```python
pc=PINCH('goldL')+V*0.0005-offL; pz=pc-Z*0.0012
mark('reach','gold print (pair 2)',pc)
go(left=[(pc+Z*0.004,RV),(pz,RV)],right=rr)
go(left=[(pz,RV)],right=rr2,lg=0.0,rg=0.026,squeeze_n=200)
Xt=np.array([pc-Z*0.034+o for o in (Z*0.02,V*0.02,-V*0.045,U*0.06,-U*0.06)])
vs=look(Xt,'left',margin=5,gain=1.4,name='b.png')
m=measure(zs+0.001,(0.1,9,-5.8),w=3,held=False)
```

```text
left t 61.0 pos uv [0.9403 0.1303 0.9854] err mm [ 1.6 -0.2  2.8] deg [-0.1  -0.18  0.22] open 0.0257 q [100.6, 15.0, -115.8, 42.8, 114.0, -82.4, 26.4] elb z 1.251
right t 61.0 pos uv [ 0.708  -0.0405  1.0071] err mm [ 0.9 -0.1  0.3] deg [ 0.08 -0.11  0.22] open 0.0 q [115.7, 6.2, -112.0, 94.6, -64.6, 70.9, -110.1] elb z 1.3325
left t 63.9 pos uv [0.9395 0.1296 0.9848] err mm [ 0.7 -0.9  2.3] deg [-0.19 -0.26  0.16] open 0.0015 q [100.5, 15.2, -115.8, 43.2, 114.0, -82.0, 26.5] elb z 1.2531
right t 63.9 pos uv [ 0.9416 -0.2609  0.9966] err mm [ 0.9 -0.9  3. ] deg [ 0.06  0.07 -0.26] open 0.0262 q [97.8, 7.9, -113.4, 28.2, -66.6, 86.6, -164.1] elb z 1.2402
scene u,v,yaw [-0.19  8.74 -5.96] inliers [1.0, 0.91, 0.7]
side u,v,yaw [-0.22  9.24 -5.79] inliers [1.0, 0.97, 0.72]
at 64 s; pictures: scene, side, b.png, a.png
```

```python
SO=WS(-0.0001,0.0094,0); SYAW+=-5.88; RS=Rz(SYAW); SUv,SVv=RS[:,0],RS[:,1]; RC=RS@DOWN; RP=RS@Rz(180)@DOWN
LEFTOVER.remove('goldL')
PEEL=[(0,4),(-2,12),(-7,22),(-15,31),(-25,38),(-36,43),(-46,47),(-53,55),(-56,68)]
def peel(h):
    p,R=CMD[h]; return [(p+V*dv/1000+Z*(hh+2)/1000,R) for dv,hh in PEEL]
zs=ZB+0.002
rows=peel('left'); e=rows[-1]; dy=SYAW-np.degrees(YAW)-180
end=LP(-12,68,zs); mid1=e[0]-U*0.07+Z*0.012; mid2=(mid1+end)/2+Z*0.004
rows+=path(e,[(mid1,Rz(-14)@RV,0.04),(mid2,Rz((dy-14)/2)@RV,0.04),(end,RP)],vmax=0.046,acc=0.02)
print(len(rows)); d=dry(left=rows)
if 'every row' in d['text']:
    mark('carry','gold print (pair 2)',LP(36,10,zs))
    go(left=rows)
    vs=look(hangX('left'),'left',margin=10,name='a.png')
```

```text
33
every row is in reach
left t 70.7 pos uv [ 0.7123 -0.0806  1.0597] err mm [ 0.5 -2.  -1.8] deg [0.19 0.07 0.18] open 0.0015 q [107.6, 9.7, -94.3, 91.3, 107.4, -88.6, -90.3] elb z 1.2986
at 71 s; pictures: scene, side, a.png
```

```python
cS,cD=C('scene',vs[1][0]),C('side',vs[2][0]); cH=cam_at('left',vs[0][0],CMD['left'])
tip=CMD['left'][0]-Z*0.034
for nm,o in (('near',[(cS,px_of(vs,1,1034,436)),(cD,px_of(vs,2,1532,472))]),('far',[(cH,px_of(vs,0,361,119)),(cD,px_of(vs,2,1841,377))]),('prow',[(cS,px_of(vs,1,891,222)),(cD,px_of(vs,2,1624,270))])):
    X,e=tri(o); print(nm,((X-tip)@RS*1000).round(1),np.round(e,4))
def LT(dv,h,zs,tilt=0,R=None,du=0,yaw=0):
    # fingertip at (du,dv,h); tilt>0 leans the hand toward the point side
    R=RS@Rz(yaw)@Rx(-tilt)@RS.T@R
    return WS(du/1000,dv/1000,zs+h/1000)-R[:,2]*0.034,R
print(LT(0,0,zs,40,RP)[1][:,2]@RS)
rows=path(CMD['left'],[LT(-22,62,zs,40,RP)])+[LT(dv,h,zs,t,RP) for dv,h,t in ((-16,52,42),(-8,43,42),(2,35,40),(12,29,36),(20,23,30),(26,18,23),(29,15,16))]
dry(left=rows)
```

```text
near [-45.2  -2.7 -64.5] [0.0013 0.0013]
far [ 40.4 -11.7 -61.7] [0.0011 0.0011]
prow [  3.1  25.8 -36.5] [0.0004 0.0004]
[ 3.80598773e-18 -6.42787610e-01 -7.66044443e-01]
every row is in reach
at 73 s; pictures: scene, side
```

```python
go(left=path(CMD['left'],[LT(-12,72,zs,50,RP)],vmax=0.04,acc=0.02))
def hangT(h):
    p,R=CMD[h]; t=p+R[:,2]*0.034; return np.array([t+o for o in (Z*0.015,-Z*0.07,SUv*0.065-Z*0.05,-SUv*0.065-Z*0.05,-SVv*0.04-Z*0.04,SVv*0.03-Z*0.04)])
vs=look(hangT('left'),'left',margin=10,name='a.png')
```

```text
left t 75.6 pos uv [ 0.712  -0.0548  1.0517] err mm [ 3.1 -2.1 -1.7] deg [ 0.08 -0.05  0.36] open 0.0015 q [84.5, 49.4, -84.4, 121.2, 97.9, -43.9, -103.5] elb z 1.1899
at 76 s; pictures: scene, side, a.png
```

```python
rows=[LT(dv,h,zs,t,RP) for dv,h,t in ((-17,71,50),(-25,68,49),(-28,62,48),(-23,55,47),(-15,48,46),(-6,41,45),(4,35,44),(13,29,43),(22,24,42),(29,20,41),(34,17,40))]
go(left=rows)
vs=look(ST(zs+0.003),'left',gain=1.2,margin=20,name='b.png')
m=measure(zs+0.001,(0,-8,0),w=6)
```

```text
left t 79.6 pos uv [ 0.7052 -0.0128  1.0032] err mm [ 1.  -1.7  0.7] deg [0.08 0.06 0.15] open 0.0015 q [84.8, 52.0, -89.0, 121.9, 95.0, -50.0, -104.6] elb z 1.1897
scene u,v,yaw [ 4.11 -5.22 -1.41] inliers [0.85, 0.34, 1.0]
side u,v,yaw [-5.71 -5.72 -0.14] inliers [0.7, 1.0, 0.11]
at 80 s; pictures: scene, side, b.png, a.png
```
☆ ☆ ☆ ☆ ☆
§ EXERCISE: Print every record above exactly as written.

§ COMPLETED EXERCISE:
```python
pc=PINCH('goldL')+V*0.0005-offL; pz=pc-Z*0.0012
mark('reach','gold print (pair 2)',pc)
go(left=[(pc+Z*0.004,RV),(pz,RV)],right=rr)
go(left=[(pz,RV)],right=rr2,lg=0.0,rg=0.026,squeeze_n=200)
Xt=np.array([pc-Z*0.034+o for o in (Z*0.02,V*0.02,-V*0.045,U*0.06,-U*0.06)])
vs=look(Xt,'left',margin=5,gain=1.4,name='b.png')
m=measure(zs+0.001,(0.1,9,-5.8),w=3,held=False)
```

```text
left t 61.0 pos uv [0.9403 0.1303 0.9854] err mm [ 1.6 -0.2  2.8] deg [-0.1  -0.18  0.22] open 0.0257 q [100.6, 15.0, -115.8, 42.8, 114.0, -82.4, 26.4] elb z 1.251
right t 61.0 pos uv [ 0.708  -0.0405  1.0071] err mm [ 0.9 -0.1  0.3] deg [ 0.08 -0.11  0.22] open 0.0 q [115.7, 6.2, -112.0, 94.6, -64.6, 70.9, -110.1] elb z 1.3325
left t 63.9 pos uv [0.9395 0.1296 0.9848] err mm [ 0.7 -0.9  2.3] deg [-0.19 -0.26  0.16] open 0.0015 q [100.5, 15.2, -115.8, 43.2, 114.0, -82.0, 26.5] elb z 1.2531
right t 63.9 pos uv [ 0.9416 -0.2609  0.9966] err mm [ 0.9 -0.9  3. ] deg [ 0.06  0.07 -0.26] open 0.0262 q [97.8, 7.9, -113.4, 28.2, -66.6, 86.6, -164.1] elb z 1.2402
scene u,v,yaw [-0.19  8.74 -5.96] inliers [1.0, 0.91, 0.7]
side u,v,yaw [-0.22  9.24 -5.79] inliers [1.0, 0.97, 0.72]
at 64 s; pictures: scene, side, b.png, a.png
```

```python
SO=WS(-0.0001,0.0094,0); SYAW+=-5.88; RS=Rz(SYAW); SUv,SVv=RS[:,0],RS[:,1]; RC=RS@DOWN; RP=RS@Rz(180)@DOWN
LEFTOVER.remove('goldL')
PEEL=[(0,4),(-2,12),(-7,22),(-15,31),(-25,38),(-36,43),(-46,47),(-53,55),(-56,68)]
def peel(h):
    p,R=CMD[h]; return [(p+V*dv/1000+Z*(hh+2)/1000,R) for dv,hh in PEEL]
zs=ZB+0.002
rows=peel('left'); e=rows[-1]; dy=SYAW-np.degrees(YAW)-180
end=LP(-12,68,zs); mid1=e[0]-U*0.07+Z*0.012; mid2=(mid1+end)/2+Z*0.004
rows+=path(e,[(mid1,Rz(-14)@RV,0.04),(mid2,Rz((dy-14)/2)@RV,0.04),(end,RP)],vmax=0.046,acc=0.02)
print(len(rows)); d=dry(left=rows)
if 'every row' in d['text']:
    mark('carry','gold print (pair 2)',LP(36,10,zs))
    go(left=rows)
    vs=look(hangX('left'),'left',margin=10,name='a.png')
```

```text
33
every row is in reach
left t 70.7 pos uv [ 0.7123 -0.0806  1.0597] err mm [ 0.5 -2.  -1.8] deg [0.19 0.07 0.18] open 0.0015 q [107.6, 9.7, -94.3, 91.3, 107.4, -88.6, -90.3] elb z 1.2986
at 71 s; pictures: scene, side, a.png
```

```python
cS,cD=C('scene',vs[1][0]),C('side',vs[2][0]); cH=cam_at('left',vs[0][0],CMD['left'])
tip=CMD['left'][0]-Z*0.034
for nm,o in (('near',[(cS,px_of(vs,1,1034,436)),(cD,px_of(vs,2,1532,472))]),('far',[(cH,px_of(vs,0,361,119)),(cD,px_of(vs,2,1841,377))]),('prow',[(cS,px_of(vs,1,891,222)),(cD,px_of(vs,2,1624,270))])):
    X,e=tri(o); print(nm,((X-tip)@RS*1000).round(1),np.round(e,4))
def LT(dv,h,zs,tilt=0,R=None,du=0,yaw=0):
    # fingertip at (du,dv,h); tilt>0 leans the hand toward the point side
    R=RS@Rz(yaw)@Rx(-tilt)@RS.T@R
    return WS(du/1000,dv/1000,zs+h/1000)-R[:,2]*0.034,R
print(LT(0,0,zs,40,RP)[1][:,2]@RS)
rows=path(CMD['left'],[LT(-22,62,zs,40,RP)])+[LT(dv,h,zs,t,RP) for dv,h,t in ((-16,52,42),(-8,43,42),(2,35,40),(12,29,36),(20,23,30),(26,18,23),(29,15,16))]
dry(left=rows)
```

```text
near [-45.2  -2.7 -64.5] [0.0013 0.0013]
far [ 40.4 -11.7 -61.7] [0.0011 0.0011]
prow [  3.1  25.8 -36.5] [0.0004 0.0004]
[ 3.80598773e-18 -6.42787610e-01 -7.66044443e-01]
every row is in reach
at 73 s; pictures: scene, side
```

```python
go(left=path(CMD['left'],[LT(-12,72,zs,50,RP)],vmax=0.04,acc=0.02))
def hangT(h):
    p,R=CMD[h]; t=p+R[:,2]*0.034; return np.array([t+o for o in (Z*0.015,-Z*0.07,SUv*0.065-Z*0.05,-SUv*0.065-Z*0.05,-SVv*0.04-Z*0.04,SVv*0.03-Z*0.04)])
vs=look(hangT('left'),'left',margin=10,name='a.png')
```

```text
left t 75.6 pos uv [ 0.712  -0.0548  1.0517] err mm [ 3.1 -2.1 -1.7] deg [ 0.08 -0.05  0.36] open 0.0015 q [84.5, 49.4, -84.4, 121.2, 97.9, -43.9, -103.5] elb z 1.1899
at 76 s; pictures: scene, side, a.png
```

```python
rows=[LT(dv,h,zs,t,RP) for dv,h,t in ((-17,71,50),(-25,68,49),(-28,62,48),(-23,55,47),(-15,48,46),(-6,41,45),(4,35,44),(13,29,43),(22,24,42),(29,20,41),(34,17,40))]
go(left=rows)
vs=look(ST(zs+0.003),'left',gain=1.2,margin=20,name='b.png')
m=measure(zs+0.001,(0,-8,0),w=6)
```

```text
left t 79.6 pos uv [ 0.7052 -0.0128  1.0032] err mm [ 1.  -1.7  0.7] deg [0.08 0.06 0.15] open 0.0015 q [84.8, 52.0, -89.0, 121.9, 95.0, -50.0, -104.6] elb z 1.1897
scene u,v,yaw [ 4.11 -5.22 -1.41] inliers [0.85, 0.34, 1.0]
side u,v,yaw [-5.71 -5.72 -0.14] inliers [0.7, 1.0, 0.11]
at 80 s; pictures: scene, side, b.png, a.png
```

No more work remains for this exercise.